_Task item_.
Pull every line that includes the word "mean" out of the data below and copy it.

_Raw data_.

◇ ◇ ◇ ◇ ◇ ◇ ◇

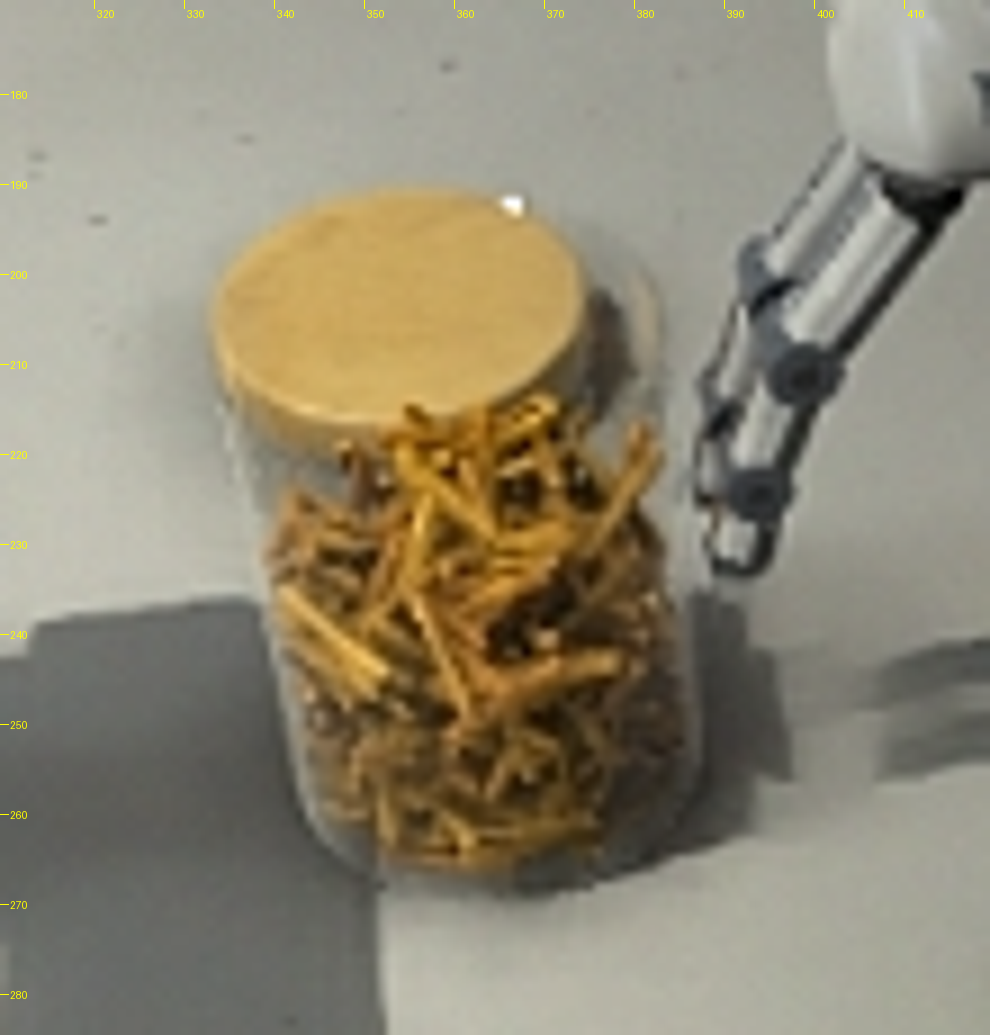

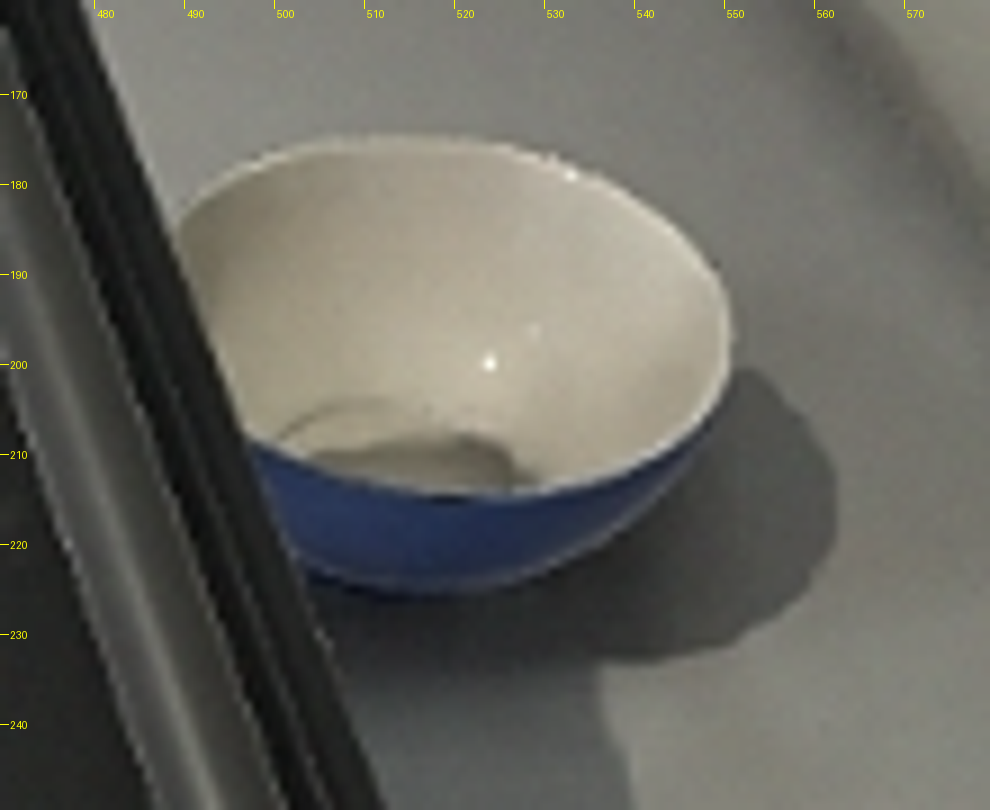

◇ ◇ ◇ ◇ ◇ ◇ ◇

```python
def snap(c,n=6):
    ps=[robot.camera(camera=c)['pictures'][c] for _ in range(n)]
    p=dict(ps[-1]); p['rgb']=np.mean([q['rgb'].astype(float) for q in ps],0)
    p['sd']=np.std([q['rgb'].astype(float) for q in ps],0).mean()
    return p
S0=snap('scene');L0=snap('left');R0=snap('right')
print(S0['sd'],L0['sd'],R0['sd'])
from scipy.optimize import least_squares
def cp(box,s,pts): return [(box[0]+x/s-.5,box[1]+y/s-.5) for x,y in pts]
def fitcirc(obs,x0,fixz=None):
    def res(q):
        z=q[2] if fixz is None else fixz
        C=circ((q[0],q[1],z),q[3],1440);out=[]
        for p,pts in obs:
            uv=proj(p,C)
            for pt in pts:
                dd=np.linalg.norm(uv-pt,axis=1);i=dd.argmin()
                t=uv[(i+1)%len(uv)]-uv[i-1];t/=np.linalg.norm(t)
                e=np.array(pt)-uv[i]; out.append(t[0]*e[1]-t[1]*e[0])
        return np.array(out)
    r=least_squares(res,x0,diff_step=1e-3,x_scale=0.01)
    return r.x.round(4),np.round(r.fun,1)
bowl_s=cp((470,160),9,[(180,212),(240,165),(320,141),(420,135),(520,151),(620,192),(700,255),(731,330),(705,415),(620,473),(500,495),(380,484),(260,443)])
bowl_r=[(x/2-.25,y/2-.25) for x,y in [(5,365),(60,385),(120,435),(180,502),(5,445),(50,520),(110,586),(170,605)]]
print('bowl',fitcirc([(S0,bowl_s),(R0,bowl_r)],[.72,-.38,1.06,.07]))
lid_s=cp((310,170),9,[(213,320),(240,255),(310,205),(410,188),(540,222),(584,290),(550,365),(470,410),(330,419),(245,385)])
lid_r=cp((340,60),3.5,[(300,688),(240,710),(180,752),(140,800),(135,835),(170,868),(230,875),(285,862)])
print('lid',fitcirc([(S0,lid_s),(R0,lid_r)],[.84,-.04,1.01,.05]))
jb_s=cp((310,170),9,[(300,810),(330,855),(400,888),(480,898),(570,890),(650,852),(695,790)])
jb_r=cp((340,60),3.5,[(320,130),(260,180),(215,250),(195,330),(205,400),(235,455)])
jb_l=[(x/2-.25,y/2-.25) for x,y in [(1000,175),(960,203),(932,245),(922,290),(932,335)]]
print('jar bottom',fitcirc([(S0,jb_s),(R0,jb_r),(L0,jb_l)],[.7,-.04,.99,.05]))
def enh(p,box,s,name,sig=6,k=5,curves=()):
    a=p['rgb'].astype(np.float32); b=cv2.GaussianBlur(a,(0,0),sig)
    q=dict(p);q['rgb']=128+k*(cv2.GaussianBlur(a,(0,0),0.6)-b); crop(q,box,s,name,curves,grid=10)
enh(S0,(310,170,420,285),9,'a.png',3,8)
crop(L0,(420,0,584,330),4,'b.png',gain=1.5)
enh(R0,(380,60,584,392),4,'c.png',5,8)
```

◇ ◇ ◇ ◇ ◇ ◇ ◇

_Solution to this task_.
    p=dict(ps[-1]); p['rgb']=np.mean([q['rgb'].astype(float) for q in ps],0)
    p['sd']=np.std([q['rgb'].astype(float) for q in ps],0).mean()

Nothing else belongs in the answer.